Вчера вечером я допоздна просидел в офисе над отчетами, а вернувшись домой, потратил два часа на установку устройства слежения на телефон Истона Синклера.
Хотя мы не нашли в поместье Синклеров ничего, что могло бы доказать, что он помогал отцу, я не собираюсь просто верить ему на слово. Не тогда, когда я знаю, что он — гребаная змея.
Я рывком открываю входную дверь и обнаруживаю своего младшего брата.
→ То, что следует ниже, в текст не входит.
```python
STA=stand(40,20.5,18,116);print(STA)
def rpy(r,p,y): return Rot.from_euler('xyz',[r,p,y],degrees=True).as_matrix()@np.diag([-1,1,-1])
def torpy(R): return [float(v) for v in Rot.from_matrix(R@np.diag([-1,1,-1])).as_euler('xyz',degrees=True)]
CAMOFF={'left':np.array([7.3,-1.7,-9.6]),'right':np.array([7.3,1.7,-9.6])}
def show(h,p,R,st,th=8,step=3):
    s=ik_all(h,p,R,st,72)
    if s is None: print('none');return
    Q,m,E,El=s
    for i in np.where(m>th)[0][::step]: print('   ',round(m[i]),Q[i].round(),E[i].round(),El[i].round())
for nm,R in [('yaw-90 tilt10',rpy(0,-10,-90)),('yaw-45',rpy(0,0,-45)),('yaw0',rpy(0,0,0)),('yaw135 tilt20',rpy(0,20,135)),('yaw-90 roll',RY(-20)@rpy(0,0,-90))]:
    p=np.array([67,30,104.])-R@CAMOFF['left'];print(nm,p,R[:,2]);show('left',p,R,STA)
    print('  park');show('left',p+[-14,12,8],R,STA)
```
Он все еще на несколько дюймов ниже меня, но выглядит гораздо старше, чем я помню с тех пор, как видел его в последний раз.
— Леви? — я хмурю брови. — Какого хрена ты здесь делаешь?
— Я, как лучший брат, сообщаю тебе, что ураган Зои появится на твоем пороге в ближайший час, — он прижимает бумагу к моей голой груди, заходя в квартиру.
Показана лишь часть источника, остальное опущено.